À 19 ans, Guillaume Rolland réveille le Concours Lépine ou Google en douceur avec son innovation SensorWake…

Guillaume-Rolland

« J’ai toujours aimé résoudre les problèmes du quotidien avec des gadgets »… À 13 ans, Guillaume Rolland dépose son premier brevet pour une machine à infuser le thé, lors du concours organisé par le magazine Science & Vie Junior qu’il emporte haut la main. « Chaque mois, j’achetais cette revue scientifique juste pour voir qui avait gagné le prix de la meilleure invention. Mon rêve, c’était d’y figurer un jour aussi. Je pense que c’est ce genre de challenge qui m’a donné envie de créer d’autres choses ! » En effet, pour lui, les concours couronnés de succès s’enchaînent : de nouveau celui de Science & Vie Junior, cette fois avec une ébauche de réveil ; puis celui des Jeunes testeurs de l’Institut national de la consommation, grâce à un essai comparatif des serviettes de plage pratiques.

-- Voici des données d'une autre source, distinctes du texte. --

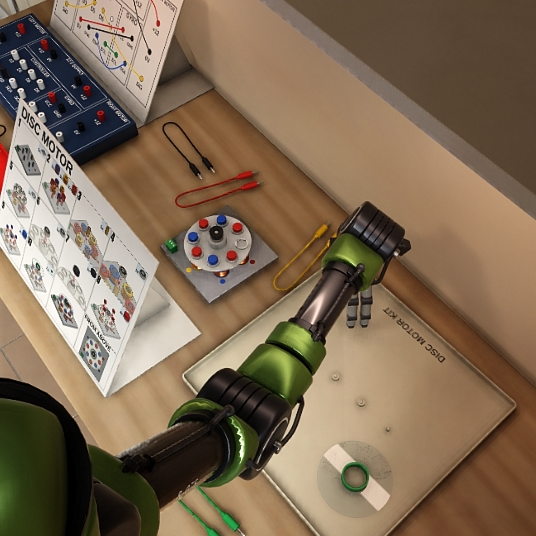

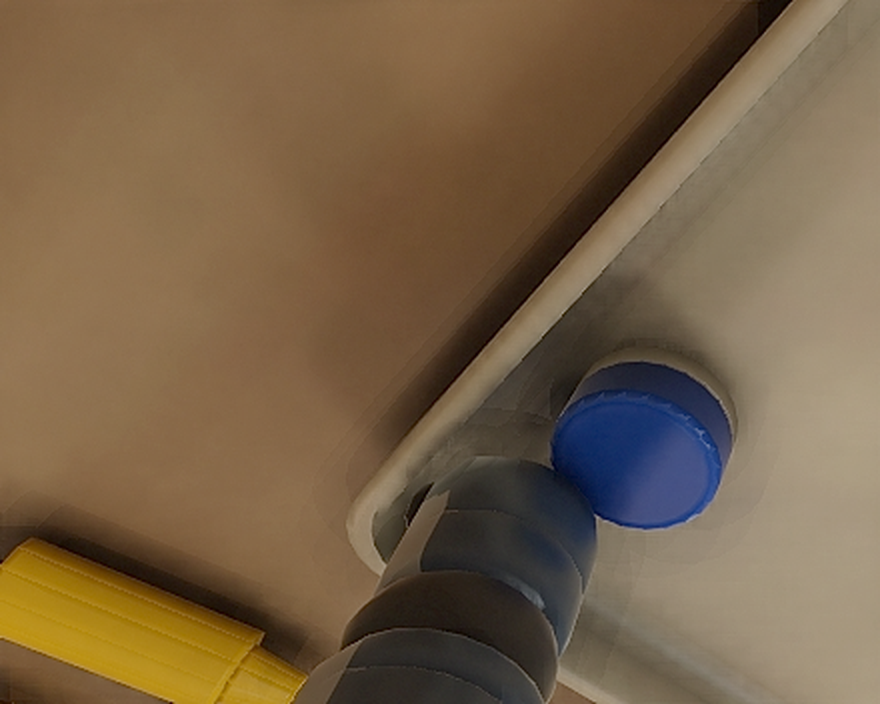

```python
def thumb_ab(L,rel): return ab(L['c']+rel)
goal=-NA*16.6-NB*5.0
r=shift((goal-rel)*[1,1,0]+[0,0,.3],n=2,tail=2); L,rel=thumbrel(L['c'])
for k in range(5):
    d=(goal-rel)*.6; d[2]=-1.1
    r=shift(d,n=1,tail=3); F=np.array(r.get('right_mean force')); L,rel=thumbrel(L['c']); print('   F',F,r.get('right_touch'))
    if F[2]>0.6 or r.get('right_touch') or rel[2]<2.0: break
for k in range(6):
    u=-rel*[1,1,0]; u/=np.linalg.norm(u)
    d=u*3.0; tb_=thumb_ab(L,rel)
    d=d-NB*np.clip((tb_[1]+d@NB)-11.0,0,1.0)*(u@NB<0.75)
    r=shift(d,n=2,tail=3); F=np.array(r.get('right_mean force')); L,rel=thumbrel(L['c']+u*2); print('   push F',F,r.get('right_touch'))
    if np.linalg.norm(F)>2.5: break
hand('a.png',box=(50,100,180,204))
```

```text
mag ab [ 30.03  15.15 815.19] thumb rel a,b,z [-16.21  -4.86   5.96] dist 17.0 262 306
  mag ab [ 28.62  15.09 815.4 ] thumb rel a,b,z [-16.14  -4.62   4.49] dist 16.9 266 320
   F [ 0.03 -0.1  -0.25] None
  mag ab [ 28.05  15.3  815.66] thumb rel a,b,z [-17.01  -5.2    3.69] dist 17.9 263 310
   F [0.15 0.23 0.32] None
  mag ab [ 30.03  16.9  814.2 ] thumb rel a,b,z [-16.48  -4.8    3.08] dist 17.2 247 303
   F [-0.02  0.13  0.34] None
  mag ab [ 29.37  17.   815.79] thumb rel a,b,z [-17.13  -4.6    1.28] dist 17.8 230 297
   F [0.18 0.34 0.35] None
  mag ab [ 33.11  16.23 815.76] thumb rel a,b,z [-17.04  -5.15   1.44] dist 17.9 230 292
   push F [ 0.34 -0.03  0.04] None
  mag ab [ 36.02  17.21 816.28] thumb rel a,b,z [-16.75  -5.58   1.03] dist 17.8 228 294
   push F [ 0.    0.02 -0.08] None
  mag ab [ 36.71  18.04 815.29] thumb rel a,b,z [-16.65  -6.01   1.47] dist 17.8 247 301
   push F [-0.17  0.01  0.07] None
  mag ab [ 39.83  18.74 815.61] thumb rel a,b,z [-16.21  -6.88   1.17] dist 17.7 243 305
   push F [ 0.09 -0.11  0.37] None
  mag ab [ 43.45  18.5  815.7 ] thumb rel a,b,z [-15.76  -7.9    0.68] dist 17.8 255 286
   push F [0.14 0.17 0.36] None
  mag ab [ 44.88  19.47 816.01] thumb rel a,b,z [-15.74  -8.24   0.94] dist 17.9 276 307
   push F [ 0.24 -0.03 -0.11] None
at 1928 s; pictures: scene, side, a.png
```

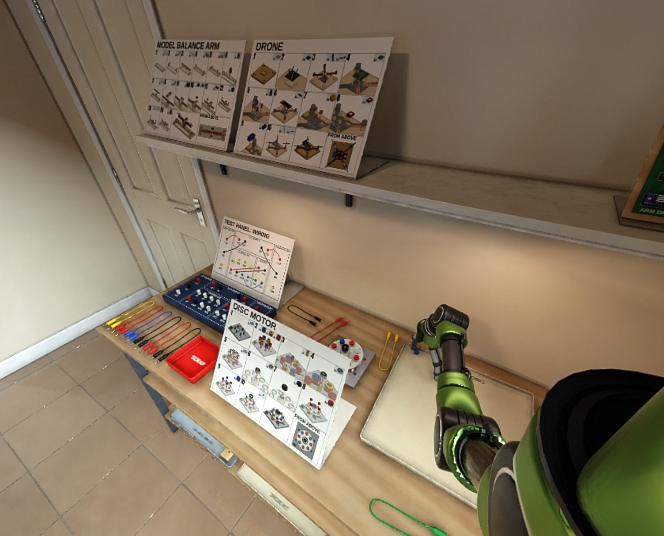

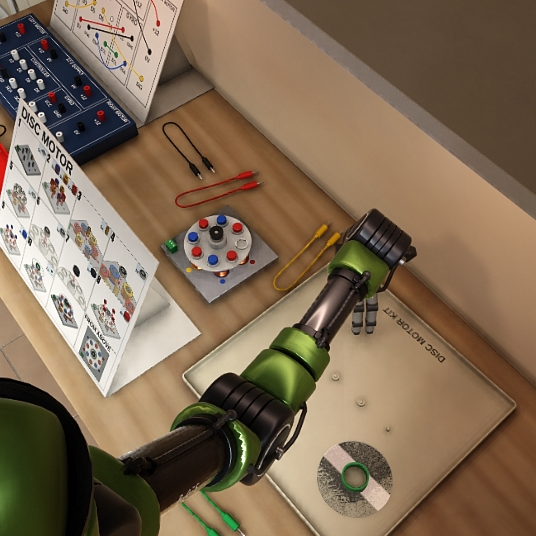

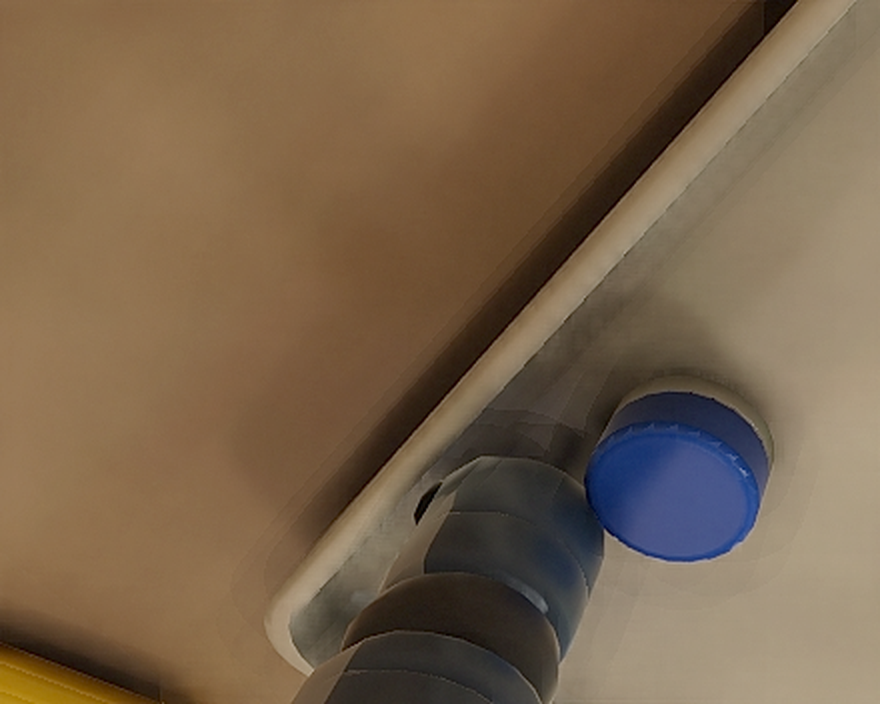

Fin 2013, alors qu’il est encore scolarisé en terminale S, une nouvelle petite ampoule de génie illumine l’esprit du Nantais – un réveil olfactif !

 

Plus qu’un réveil, un “influenceur” de bonne humeur

« L’idée est venue d’une expérience personnelle. À l’époque, j’étais lycéen, je me levais tôt pour aller en cours et ce n’était pas évident tous les jours. C’est dur, c’est frustrant et on n’a jamais envie de sortir de son lit le matin. Ce qui m’a mis la puce à l’oreille, ce sont les plaintes de mon père, directeur d’une maison de retraite, au sujet du réveil difficile et quasi impossible des personnes âgées (surtout les malentendantes). Les deux problèmes se sont croisés et je me suis dit : pourquoi ne pas se réveiller avec une odeur de parfum personnalisée ? Le réveil pourrait devenir positif et changer le cours de la journée », raconte le Géo Trouvetou nantais. En mai 2014, après avoir mené de front pendant plusieurs mois l’avancement de son projet et ses révisions assidues au Baccalauréat (qu’il a d’ailleurs décroché avec mention « très bien »), c’est plein d’espoir que Guillaume présente le prototype de son réveil olfactif au Concours des jeunes créateurs et inventeurs de Monts (Indre-et-Loire). Comme une machine à expresso, le réveil fonctionne avec des capsules de parfums différents (croissant, chocolat chaud, menthe poivrée, ylang-ylang, cannelle et thé, pêche…). « Le matin, une diffusion d’odeur s’actionne et passe par la capsule. Le jet d’air parfumé s’éjecte par le diffuseur pendant deux minutes. Les odeurs très concentrées stimulent les récepteurs du nez et sortent la personne du sommeil. Le seul cas où l’échec est possible survient quand le nez de la personne est bouché. Dans ce cas, une alarme sonore se met en route », rassure l’inventeur, pour les sceptiques. Le réveil olfactif épate, les succès s’enchaînent. Une médaille d’or au Concours Lépine, une victoire au concours de création d’entreprise « Grain Boss » en Suisse, et une sélection à Google Science Fair, où il a été le premier Français à avoir la chance de participer au programme « We can change the world » consacré aux innovateurs. « Même si je ne l’ai pas gagné, j’ai bénéficié d’une belle visibilité dans les médias français et internationaux. Pour moi, c’était un grand tremplin », sourit le jeune optimiste.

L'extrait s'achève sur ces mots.